Медпункт представляет собой крошечный кабинетик на втором этаже возле комнаты отдыха. Внутри пара шкафов и облупленный белый стол с железными ножками. Видимо, здесь ремонт сделать забыли. Стены покрашены в отвратительный зеленый цвет метра на полтора, а сверху – побелка. Точно забыли! За стеклянными дверцами шкафа явный дефицит – бинты, вата в огромной бумажной пачке и несколько бутыльков, судя по всему, йод и зеленка. Все оказывается не так страшно, кровь унимают перекисью – хорошо, хоть она в наличии, сжимают мне порез пластырем и отпускают. Вы не подумайте, я искренне благодарна женщинам за помощь! Но мои мысли ехидно примечают все недостатки, чтобы после отпуска ткнуть в нос Илье Анатольевичу, который, брызгая слюной, спорил со всеми на работе, что новый мэр, его друг, вложился в капитальный ремонт вокзала по полной. Продавщица, все еще вздыхая, провожает меня до зала ожидания и всю дорогу осыпает мужика бранными словами, мне неизвестными, а потом справляется о моем самочувствии.
– Все хорошо! Правда! Спасибо вам огромное! – смущенно отвечаю я.

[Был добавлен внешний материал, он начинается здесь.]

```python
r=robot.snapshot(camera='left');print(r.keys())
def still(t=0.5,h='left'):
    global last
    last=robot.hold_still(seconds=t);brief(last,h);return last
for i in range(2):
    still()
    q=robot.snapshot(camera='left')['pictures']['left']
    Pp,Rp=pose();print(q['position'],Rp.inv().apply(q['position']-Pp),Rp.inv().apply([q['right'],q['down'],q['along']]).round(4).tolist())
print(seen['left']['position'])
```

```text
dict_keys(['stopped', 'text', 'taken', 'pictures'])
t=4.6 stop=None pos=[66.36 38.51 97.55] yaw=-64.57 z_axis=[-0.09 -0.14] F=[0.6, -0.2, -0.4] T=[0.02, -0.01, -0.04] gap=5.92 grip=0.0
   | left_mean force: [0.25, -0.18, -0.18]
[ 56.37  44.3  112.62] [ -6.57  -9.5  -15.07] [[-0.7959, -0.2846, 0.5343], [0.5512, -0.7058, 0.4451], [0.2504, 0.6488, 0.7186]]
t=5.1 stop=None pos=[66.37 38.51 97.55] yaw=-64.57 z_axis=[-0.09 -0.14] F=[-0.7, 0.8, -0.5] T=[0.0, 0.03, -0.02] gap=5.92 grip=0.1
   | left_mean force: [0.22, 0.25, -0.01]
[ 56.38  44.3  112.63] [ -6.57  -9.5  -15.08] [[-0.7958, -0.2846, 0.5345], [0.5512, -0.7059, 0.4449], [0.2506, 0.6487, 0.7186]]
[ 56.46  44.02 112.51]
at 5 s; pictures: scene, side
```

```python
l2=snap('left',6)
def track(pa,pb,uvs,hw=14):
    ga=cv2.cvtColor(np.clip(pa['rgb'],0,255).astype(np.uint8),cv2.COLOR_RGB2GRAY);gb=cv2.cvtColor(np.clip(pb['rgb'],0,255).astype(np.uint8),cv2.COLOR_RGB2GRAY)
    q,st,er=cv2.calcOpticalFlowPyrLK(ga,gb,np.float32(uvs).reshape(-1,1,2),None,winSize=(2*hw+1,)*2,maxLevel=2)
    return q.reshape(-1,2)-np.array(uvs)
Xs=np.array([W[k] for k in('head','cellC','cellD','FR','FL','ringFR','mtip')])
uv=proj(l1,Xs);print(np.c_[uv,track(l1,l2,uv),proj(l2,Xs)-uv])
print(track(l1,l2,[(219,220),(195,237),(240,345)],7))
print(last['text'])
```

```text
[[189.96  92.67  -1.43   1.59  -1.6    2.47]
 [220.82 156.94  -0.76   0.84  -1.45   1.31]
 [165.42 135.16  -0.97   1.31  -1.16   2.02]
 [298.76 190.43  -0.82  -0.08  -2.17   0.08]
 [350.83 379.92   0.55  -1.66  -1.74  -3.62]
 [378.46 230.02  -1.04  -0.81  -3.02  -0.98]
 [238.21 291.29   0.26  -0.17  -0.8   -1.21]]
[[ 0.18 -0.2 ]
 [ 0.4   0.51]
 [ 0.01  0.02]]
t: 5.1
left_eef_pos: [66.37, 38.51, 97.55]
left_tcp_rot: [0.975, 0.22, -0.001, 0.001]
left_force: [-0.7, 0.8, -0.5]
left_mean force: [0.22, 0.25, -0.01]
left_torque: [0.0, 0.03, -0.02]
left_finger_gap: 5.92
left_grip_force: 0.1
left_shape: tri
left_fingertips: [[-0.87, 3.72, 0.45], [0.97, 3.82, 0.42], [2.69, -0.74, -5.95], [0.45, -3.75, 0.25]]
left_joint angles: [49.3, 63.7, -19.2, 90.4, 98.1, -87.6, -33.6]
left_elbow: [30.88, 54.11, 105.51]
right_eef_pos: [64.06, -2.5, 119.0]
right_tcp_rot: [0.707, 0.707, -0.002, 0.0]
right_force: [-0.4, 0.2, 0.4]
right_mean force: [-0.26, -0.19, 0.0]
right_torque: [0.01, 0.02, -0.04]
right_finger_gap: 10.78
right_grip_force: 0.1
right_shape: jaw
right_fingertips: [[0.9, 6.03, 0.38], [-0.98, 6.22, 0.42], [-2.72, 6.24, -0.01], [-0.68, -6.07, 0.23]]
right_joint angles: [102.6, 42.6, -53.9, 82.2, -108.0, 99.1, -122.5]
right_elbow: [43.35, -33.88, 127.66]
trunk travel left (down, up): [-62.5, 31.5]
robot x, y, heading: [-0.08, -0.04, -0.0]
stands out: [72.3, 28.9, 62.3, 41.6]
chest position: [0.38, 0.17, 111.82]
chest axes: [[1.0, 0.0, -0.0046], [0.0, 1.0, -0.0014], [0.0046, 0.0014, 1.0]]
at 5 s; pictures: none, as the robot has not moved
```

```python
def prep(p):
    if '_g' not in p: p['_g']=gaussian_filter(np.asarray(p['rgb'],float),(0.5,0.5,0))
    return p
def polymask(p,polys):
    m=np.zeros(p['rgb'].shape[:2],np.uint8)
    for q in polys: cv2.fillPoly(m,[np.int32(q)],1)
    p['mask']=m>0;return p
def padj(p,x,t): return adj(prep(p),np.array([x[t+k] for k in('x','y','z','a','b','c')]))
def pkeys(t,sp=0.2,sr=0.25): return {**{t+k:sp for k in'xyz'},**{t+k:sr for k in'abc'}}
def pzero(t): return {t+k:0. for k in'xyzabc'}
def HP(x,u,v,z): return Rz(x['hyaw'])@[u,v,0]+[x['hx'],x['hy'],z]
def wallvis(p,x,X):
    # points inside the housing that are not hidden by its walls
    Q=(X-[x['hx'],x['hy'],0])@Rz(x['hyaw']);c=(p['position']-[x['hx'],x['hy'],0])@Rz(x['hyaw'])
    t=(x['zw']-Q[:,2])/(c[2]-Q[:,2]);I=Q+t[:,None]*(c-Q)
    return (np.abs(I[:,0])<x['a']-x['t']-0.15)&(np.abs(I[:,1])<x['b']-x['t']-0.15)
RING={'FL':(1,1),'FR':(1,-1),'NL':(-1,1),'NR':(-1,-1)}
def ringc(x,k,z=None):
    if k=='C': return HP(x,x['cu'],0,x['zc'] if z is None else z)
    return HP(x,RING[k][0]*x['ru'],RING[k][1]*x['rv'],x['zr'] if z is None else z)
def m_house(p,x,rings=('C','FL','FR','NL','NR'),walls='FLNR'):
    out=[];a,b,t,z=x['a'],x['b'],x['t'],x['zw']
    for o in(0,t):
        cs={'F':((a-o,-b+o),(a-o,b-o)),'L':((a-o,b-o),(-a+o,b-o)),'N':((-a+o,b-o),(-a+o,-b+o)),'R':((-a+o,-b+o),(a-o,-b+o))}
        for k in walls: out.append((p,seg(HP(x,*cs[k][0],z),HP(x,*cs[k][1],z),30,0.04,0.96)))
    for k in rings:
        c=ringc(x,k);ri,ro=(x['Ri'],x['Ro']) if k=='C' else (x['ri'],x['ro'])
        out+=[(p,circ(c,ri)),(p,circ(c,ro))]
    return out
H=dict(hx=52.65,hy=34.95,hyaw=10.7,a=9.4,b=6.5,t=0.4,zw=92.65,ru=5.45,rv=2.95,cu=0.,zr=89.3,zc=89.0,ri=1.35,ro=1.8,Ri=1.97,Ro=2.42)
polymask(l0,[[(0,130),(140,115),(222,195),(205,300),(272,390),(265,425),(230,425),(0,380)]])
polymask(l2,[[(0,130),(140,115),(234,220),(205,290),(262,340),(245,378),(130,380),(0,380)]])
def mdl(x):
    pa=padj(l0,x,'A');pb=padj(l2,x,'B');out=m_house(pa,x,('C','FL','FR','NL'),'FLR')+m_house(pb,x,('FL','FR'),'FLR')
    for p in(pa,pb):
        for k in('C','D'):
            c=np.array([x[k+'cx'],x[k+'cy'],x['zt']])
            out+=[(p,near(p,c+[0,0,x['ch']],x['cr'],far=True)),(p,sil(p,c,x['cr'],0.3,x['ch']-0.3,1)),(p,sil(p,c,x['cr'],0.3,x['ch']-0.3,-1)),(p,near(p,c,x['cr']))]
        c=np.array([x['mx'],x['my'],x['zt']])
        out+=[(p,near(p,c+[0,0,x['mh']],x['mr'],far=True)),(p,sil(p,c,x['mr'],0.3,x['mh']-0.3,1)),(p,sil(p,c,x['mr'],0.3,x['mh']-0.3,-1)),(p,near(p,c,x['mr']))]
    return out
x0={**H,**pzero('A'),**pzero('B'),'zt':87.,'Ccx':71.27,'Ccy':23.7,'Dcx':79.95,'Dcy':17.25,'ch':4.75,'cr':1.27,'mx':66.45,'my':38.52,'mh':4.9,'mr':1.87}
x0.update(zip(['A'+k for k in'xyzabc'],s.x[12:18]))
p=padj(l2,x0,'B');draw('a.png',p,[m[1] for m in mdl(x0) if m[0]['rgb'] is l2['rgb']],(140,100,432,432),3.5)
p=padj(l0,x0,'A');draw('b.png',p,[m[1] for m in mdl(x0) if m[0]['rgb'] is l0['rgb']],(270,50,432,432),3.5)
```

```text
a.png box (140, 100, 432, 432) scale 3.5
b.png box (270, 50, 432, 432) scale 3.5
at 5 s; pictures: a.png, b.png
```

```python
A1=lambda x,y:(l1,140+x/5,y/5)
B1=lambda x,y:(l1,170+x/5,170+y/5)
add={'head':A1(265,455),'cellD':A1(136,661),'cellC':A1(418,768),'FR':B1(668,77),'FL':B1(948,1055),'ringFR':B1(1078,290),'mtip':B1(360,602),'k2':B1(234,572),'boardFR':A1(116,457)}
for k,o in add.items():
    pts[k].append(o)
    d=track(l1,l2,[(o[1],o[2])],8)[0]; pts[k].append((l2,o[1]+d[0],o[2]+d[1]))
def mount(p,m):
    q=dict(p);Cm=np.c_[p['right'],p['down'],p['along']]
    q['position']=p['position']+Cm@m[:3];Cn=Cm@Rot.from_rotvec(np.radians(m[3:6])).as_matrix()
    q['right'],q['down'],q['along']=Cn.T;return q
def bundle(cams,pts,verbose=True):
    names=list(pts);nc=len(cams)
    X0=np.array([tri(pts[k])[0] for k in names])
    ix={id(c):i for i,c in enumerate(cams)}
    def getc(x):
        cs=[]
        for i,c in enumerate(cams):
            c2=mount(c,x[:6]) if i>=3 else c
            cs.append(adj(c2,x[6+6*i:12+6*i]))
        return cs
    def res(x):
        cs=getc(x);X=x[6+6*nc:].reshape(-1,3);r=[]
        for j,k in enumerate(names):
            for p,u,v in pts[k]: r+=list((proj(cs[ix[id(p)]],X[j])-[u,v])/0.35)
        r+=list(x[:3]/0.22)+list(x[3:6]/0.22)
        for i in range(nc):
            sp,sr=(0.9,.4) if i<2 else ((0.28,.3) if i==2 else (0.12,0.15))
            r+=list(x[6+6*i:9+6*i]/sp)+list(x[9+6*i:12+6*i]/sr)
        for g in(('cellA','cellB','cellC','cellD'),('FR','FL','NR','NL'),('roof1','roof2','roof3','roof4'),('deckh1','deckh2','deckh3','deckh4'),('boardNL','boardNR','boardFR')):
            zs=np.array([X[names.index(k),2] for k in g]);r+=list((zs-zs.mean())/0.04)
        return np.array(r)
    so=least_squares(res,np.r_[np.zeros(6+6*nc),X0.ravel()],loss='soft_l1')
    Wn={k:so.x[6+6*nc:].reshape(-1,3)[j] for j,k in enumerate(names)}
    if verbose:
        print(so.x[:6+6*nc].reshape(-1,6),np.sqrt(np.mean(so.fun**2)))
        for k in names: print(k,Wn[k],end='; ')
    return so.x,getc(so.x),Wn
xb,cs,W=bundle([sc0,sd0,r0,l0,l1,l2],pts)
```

– Ну и отлично! – выдыхает она. – Тогда счастливого пути!
Я наконец остаюсь одна. В небольшом зале ожидания на первом этаже вижу пару свободных мест и направляюсь туда. Часы сообщают, что осталось еще минут тридцать до посадки. Усаживаюсь, аккуратно ставлю чемодан. Локоть болит не так уж сильно, но я представляю, как будет гармонировать пластырь с моим вечерним платьем. Открываю журнал, который так и держу в руке все это время (хорошо, хоть его кровью не заляпала), но, оказывается, статьи об актрисе нет. Она лишь демонстрирует новую безвкусную коллекцию какого-то модного дома. Цыкаю. Не моя тема, оставляю журнал на соседнем кресле. Кому-нибудь наверняка пригодится.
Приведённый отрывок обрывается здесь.